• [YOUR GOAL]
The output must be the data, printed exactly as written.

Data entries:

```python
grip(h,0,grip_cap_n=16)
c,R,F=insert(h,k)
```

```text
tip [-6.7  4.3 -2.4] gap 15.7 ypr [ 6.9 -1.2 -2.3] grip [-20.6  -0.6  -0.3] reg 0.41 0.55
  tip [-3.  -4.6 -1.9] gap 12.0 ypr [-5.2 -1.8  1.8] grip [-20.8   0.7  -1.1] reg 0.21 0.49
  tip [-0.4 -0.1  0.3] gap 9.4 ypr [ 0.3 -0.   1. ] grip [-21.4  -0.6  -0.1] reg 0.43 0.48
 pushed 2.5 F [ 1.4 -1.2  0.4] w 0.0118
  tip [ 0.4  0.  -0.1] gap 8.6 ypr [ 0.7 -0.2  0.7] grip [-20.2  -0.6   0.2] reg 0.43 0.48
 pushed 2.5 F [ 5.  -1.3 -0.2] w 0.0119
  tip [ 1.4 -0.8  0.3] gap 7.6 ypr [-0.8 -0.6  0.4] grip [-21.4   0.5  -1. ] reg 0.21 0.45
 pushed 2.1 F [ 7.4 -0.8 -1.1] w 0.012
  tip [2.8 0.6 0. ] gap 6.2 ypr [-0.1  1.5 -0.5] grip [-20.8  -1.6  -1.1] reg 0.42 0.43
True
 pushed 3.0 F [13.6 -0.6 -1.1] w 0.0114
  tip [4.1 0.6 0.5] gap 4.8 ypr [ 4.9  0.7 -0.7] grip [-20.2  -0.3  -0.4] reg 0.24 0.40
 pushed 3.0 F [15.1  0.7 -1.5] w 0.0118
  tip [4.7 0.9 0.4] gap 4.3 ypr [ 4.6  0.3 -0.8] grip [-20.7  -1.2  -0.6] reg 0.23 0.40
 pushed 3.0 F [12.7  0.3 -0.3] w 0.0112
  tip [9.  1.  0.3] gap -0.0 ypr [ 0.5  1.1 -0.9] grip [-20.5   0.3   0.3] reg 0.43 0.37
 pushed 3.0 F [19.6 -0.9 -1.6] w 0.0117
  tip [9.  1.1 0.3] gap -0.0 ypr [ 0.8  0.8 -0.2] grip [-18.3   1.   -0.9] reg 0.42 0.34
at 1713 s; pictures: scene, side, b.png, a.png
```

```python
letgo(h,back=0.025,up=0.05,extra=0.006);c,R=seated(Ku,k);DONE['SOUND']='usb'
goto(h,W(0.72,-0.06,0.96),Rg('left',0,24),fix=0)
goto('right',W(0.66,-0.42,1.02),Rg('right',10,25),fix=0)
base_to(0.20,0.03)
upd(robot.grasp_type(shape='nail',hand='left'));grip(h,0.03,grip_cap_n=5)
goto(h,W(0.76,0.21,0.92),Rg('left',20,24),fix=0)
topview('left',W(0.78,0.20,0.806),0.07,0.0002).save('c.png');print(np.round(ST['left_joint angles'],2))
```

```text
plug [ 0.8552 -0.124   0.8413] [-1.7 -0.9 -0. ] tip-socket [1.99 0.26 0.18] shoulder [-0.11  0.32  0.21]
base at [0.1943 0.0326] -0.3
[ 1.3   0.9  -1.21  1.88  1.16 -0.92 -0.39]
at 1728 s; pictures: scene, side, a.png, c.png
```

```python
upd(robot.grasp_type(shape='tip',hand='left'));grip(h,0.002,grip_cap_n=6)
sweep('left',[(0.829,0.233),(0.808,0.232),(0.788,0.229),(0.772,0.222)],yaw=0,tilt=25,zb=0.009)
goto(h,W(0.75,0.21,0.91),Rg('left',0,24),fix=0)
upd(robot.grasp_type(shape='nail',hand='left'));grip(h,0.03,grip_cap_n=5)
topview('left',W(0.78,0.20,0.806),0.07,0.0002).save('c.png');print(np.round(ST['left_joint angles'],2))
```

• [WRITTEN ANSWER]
```python
grip(h,0,grip_cap_n=16)
c,R,F=insert(h,k)
```

```text
tip [-6.7  4.3 -2.4] gap 15.7 ypr [ 6.9 -1.2 -2.3] grip [-20.6  -0.6  -0.3] reg 0.41 0.55
  tip [-3.  -4.6 -1.9] gap 12.0 ypr [-5.2 -1.8  1.8] grip [-20.8   0.7  -1.1] reg 0.21 0.49
  tip [-0.4 -0.1  0.3] gap 9.4 ypr [ 0.3 -0.   1. ] grip [-21.4  -0.6  -0.1] reg 0.43 0.48
 pushed 2.5 F [ 1.4 -1.2  0.4] w 0.0118
  tip [ 0.4  0.  -0.1] gap 8.6 ypr [ 0.7 -0.2  0.7] grip [-20.2  -0.6   0.2] reg 0.43 0.48
 pushed 2.5 F [ 5.  -1.3 -0.2] w 0.0119
  tip [ 1.4 -0.8  0.3] gap 7.6 ypr [-0.8 -0.6  0.4] grip [-21.4   0.5  -1. ] reg 0.21 0.45
 pushed 2.1 F [ 7.4 -0.8 -1.1] w 0.012
  tip [2.8 0.6 0. ] gap 6.2 ypr [-0.1  1.5 -0.5] grip [-20.8  -1.6  -1.1] reg 0.42 0.43
True
 pushed 3.0 F [13.6 -0.6 -1.1] w 0.0114
  tip [4.1 0.6 0.5] gap 4.8 ypr [ 4.9  0.7 -0.7] grip [-20.2  -0.3  -0.4] reg 0.24 0.40
 pushed 3.0 F [15.1  0.7 -1.5] w 0.0118
  tip [4.7 0.9 0.4] gap 4.3 ypr [ 4.6  0.3 -0.8] grip [-20.7  -1.2  -0.6] reg 0.23 0.40
 pushed 3.0 F [12.7  0.3 -0.3] w 0.0112
  tip [9.  1.  0.3] gap -0.0 ypr [ 0.5  1.1 -0.9] grip [-20.5   0.3   0.3] reg 0.43 0.37
 pushed 3.0 F [19.6 -0.9 -1.6] w 0.0117
  tip [9.  1.1 0.3] gap -0.0 ypr [ 0.8  0.8 -0.2] grip [-18.3   1.   -0.9] reg 0.42 0.34
at 1713 s; pictures: scene, side, b.png, a.png
```

```python
letgo(h,back=0.025,up=0.05,extra=0.006);c,R=seated(Ku,k);DONE['SOUND']='usb'
goto(h,W(0.72,-0.06,0.96),Rg('left',0,24),fix=0)
goto('right',W(0.66,-0.42,1.02),Rg('right',10,25),fix=0)
base_to(0.20,0.03)
upd(robot.grasp_type(shape='nail',hand='left'));grip(h,0.03,grip_cap_n=5)
goto(h,W(0.76,0.21,0.92),Rg('left',20,24),fix=0)
topview('left',W(0.78,0.20,0.806),0.07,0.0002).save('c.png');print(np.round(ST['left_joint angles'],2))
```

```text
plug [ 0.8552 -0.124   0.8413] [-1.7 -0.9 -0. ] tip-socket [1.99 0.26 0.18] shoulder [-0.11  0.32  0.21]
base at [0.1943 0.0326] -0.3
[ 1.3   0.9  -1.21  1.88  1.16 -0.92 -0.39]
at 1728 s; pictures: scene, side, a.png, c.png
```

```python
upd(robot.grasp_type(shape='tip',hand='left'));grip(h,0.002,grip_cap_n=6)
sweep('left',[(0.829,0.233),(0.808,0.232),(0.788,0.229),(0.772,0.222)],yaw=0,tilt=25,zb=0.009)
goto(h,W(0.75,0.21,0.91),Rg('left',0,24),fix=0)
upd(robot.grasp_type(shape='nail',hand='left'));grip(h,0.03,grip_cap_n=5)
topview('left',W(0.78,0.20,0.806),0.07,0.0002).save('c.png');print(np.round(ST['left_joint angles'],2))
```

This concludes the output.